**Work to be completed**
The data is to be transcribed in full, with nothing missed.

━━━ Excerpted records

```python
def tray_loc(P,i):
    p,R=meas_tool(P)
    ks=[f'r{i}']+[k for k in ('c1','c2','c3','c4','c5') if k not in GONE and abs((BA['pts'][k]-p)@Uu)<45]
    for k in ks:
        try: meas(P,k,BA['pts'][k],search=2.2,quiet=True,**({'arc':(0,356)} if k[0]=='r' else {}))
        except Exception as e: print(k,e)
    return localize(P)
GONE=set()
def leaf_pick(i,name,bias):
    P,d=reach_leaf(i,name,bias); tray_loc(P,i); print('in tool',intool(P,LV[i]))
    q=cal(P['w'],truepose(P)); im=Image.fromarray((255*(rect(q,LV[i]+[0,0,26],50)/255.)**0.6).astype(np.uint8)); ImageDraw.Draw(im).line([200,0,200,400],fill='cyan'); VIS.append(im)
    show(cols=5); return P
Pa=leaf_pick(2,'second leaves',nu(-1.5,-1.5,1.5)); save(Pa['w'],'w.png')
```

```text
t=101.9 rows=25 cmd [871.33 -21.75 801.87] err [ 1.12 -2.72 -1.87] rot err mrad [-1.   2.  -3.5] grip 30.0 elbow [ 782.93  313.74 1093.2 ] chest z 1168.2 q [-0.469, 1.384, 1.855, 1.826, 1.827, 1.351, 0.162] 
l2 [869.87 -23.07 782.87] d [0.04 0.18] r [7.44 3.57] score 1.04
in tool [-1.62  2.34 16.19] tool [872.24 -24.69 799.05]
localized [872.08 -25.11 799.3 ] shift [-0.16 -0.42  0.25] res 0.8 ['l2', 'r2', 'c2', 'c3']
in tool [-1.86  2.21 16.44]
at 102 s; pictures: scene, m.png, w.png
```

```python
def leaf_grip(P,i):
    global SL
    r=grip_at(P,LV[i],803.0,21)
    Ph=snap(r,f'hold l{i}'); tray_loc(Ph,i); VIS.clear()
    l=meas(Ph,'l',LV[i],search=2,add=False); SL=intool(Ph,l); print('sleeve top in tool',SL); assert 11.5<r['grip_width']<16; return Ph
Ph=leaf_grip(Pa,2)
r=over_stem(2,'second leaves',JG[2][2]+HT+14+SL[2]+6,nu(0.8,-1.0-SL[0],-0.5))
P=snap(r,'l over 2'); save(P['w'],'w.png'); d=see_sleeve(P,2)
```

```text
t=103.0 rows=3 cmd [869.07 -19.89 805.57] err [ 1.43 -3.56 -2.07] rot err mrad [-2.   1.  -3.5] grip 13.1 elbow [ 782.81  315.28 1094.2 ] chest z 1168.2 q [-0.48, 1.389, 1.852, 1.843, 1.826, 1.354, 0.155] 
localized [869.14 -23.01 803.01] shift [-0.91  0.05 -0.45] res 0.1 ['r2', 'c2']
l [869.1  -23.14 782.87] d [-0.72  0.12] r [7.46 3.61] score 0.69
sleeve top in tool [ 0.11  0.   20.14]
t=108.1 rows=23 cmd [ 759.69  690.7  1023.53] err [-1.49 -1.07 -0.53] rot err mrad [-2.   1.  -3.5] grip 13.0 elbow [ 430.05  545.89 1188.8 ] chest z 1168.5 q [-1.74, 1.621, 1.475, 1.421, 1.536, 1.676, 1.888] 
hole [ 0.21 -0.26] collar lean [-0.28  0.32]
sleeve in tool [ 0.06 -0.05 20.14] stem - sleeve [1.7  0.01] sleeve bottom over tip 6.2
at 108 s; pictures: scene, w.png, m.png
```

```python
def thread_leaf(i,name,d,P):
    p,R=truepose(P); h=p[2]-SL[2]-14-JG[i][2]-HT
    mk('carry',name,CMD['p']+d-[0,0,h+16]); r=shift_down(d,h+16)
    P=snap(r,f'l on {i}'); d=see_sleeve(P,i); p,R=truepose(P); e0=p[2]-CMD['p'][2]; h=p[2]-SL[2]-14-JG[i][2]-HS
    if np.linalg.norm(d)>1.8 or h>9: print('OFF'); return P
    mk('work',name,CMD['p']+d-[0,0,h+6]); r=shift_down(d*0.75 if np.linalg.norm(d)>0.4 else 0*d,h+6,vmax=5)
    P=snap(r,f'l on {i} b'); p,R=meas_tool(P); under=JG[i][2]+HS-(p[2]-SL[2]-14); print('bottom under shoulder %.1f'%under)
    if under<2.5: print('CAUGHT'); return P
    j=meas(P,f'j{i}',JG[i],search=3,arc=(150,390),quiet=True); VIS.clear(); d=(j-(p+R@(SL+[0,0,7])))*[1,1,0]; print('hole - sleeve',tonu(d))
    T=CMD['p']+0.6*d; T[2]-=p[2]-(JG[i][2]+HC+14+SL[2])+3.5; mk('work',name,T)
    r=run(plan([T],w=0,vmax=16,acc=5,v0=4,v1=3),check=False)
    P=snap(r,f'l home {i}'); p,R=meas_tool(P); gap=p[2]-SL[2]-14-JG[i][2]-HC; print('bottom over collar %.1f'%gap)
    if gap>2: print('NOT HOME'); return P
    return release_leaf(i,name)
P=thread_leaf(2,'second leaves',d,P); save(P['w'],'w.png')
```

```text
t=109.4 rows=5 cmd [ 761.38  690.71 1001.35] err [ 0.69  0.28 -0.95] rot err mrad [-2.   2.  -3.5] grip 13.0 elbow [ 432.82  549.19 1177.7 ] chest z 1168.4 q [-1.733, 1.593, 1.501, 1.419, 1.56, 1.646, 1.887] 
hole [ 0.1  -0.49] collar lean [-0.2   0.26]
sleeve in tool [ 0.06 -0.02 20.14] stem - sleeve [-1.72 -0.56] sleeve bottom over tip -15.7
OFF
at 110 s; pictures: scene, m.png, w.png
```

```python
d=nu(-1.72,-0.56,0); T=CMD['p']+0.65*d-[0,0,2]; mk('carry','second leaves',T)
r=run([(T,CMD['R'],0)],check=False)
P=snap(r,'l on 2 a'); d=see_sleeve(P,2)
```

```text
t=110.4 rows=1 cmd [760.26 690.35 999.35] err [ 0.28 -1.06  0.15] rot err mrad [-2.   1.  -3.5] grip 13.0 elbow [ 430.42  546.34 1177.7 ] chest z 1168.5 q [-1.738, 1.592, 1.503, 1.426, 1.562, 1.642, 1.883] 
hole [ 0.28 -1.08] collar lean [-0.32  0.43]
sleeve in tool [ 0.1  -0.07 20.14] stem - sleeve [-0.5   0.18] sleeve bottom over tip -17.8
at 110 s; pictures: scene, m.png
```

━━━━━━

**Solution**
```python
def tray_loc(P,i):
    p,R=meas_tool(P)
    ks=[f'r{i}']+[k for k in ('c1','c2','c3','c4','c5') if k not in GONE and abs((BA['pts'][k]-p)@Uu)<45]
    for k in ks:
        try: meas(P,k,BA['pts'][k],search=2.2,quiet=True,**({'arc':(0,356)} if k[0]=='r' else {}))
        except Exception as e: print(k,e)
    return localize(P)
GONE=set()
def leaf_pick(i,name,bias):
    P,d=reach_leaf(i,name,bias); tray_loc(P,i); print('in tool',intool(P,LV[i]))
    q=cal(P['w'],truepose(P)); im=Image.fromarray((255*(rect(q,LV[i]+[0,0,26],50)/255.)**0.6).astype(np.uint8)); ImageDraw.Draw(im).line([200,0,200,400],fill='cyan'); VIS.append(im)
    show(cols=5); return P
Pa=leaf_pick(2,'second leaves',nu(-1.5,-1.5,1.5)); save(Pa['w'],'w.png')
```

```text
t=101.9 rows=25 cmd [871.33 -21.75 801.87] err [ 1.12 -2.72 -1.87] rot err mrad [-1.   2.  -3.5] grip 30.0 elbow [ 782.93  313.74 1093.2 ] chest z 1168.2 q [-0.469, 1.384, 1.855, 1.826, 1.827, 1.351, 0.162] 
l2 [869.87 -23.07 782.87] d [0.04 0.18] r [7.44 3.57] score 1.04
in tool [-1.62  2.34 16.19] tool [872.24 -24.69 799.05]
localized [872.08 -25.11 799.3 ] shift [-0.16 -0.42  0.25] res 0.8 ['l2', 'r2', 'c2', 'c3']
in tool [-1.86  2.21 16.44]
at 102 s; pictures: scene, m.png, w.png
```

```python
def leaf_grip(P,i):
    global SL
    r=grip_at(P,LV[i],803.0,21)
    Ph=snap(r,f'hold l{i}'); tray_loc(Ph,i); VIS.clear()
    l=meas(Ph,'l',LV[i],search=2,add=False); SL=intool(Ph,l); print('sleeve top in tool',SL); assert 11.5<r['grip_width']<16; return Ph
Ph=leaf_grip(Pa,2)
r=over_stem(2,'second leaves',JG[2][2]+HT+14+SL[2]+6,nu(0.8,-1.0-SL[0],-0.5))
P=snap(r,'l over 2'); save(P['w'],'w.png'); d=see_sleeve(P,2)
```

```text
t=103.0 rows=3 cmd [869.07 -19.89 805.57] err [ 1.43 -3.56 -2.07] rot err mrad [-2.   1.  -3.5] grip 13.1 elbow [ 782.81  315.28 1094.2 ] chest z 1168.2 q [-0.48, 1.389, 1.852, 1.843, 1.826, 1.354, 0.155] 
localized [869.14 -23.01 803.01] shift [-0.91  0.05 -0.45] res 0.1 ['r2', 'c2']
l [869.1  -23.14 782.87] d [-0.72  0.12] r [7.46 3.61] score 0.69
sleeve top in tool [ 0.11  0.   20.14]
t=108.1 rows=23 cmd [ 759.69  690.7  1023.53] err [-1.49 -1.07 -0.53] rot err mrad [-2.   1.  -3.5] grip 13.0 elbow [ 430.05  545.89 1188.8 ] chest z 1168.5 q [-1.74, 1.621, 1.475, 1.421, 1.536, 1.676, 1.888] 
hole [ 0.21 -0.26] collar lean [-0.28  0.32]
sleeve in tool [ 0.06 -0.05 20.14] stem - sleeve [1.7  0.01] sleeve bottom over tip 6.2
at 108 s; pictures: scene, w.png, m.png
```

```python
def thread_leaf(i,name,d,P):
    p,R=truepose(P); h=p[2]-SL[2]-14-JG[i][2]-HT
    mk('carry',name,CMD['p']+d-[0,0,h+16]); r=shift_down(d,h+16)
    P=snap(r,f'l on {i}'); d=see_sleeve(P,i); p,R=truepose(P); e0=p[2]-CMD['p'][2]; h=p[2]-SL[2]-14-JG[i][2]-HS
    if np.linalg.norm(d)>1.8 or h>9: print('OFF'); return P
    mk('work',name,CMD['p']+d-[0,0,h+6]); r=shift_down(d*0.75 if np.linalg.norm(d)>0.4 else 0*d,h+6,vmax=5)
    P=snap(r,f'l on {i} b'); p,R=meas_tool(P); under=JG[i][2]+HS-(p[2]-SL[2]-14); print('bottom under shoulder %.1f'%under)
    if under<2.5: print('CAUGHT'); return P
    j=meas(P,f'j{i}',JG[i],search=3,arc=(150,390),quiet=True); VIS.clear(); d=(j-(p+R@(SL+[0,0,7])))*[1,1,0]; print('hole - sleeve',tonu(d))
    T=CMD['p']+0.6*d; T[2]-=p[2]-(JG[i][2]+HC+14+SL[2])+3.5; mk('work',name,T)
    r=run(plan([T],w=0,vmax=16,acc=5,v0=4,v1=3),check=False)
    P=snap(r,f'l home {i}'); p,R=meas_tool(P); gap=p[2]-SL[2]-14-JG[i][2]-HC; print('bottom over collar %.1f'%gap)
    if gap>2: print('NOT HOME'); return P
    return release_leaf(i,name)
P=thread_leaf(2,'second leaves',d,P); save(P['w'],'w.png')
```

```text
t=109.4 rows=5 cmd [ 761.38  690.71 1001.35] err [ 0.69  0.28 -0.95] rot err mrad [-2.   2.  -3.5] grip 13.0 elbow [ 432.82  549.19 1177.7 ] chest z 1168.4 q [-1.733, 1.593, 1.501, 1.419, 1.56, 1.646, 1.887] 
hole [ 0.1  -0.49] collar lean [-0.2   0.26]
sleeve in tool [ 0.06 -0.02 20.14] stem - sleeve [-1.72 -0.56] sleeve bottom over tip -15.7
OFF
at 110 s; pictures: scene, m.png, w.png
```

```python
d=nu(-1.72,-0.56,0); T=CMD['p']+0.65*d-[0,0,2]; mk('carry','second leaves',T)
r=run([(T,CMD['R'],0)],check=False)
P=snap(r,'l on 2 a'); d=see_sleeve(P,2)
```

```text
t=110.4 rows=1 cmd [760.26 690.35 999.35] err [ 0.28 -1.06  0.15] rot err mrad [-2.   1.  -3.5] grip 13.0 elbow [ 430.42  546.34 1177.7 ] chest z 1168.5 q [-1.738, 1.592, 1.503, 1.426, 1.562, 1.642, 1.883] 
hole [ 0.28 -1.08] collar lean [-0.32  0.43]
sleeve in tool [ 0.1  -0.07 20.14] stem - sleeve [-0.5   0.18] sleeve bottom over tip -17.8
at 110 s; pictures: scene, m.png
```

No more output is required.